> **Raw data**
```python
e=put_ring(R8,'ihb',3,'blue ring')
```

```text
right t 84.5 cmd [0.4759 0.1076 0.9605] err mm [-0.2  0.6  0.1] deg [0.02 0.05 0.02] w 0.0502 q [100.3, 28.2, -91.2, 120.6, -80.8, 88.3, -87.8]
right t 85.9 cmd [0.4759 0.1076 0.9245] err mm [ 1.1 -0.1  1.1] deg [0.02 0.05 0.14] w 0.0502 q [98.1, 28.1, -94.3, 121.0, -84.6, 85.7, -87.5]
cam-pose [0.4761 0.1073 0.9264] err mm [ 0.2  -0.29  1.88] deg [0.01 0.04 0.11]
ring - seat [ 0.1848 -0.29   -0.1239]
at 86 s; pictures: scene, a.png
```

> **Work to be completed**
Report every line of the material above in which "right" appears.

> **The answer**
right t 84.5 cmd [0.4759 0.1076 0.9605] err mm [-0.2  0.6  0.1] deg [0.02 0.05 0.02] w 0.0502 q [100.3, 28.2, -91.2, 120.6, -80.8, 88.3, -87.8]
right t 85.9 cmd [0.4759 0.1076 0.9245] err mm [ 1.1 -0.1  1.1] deg [0.02 0.05 0.14] w 0.0502 q [98.1, 28.1, -94.3, 121.0, -84.6, 85.7, -87.5]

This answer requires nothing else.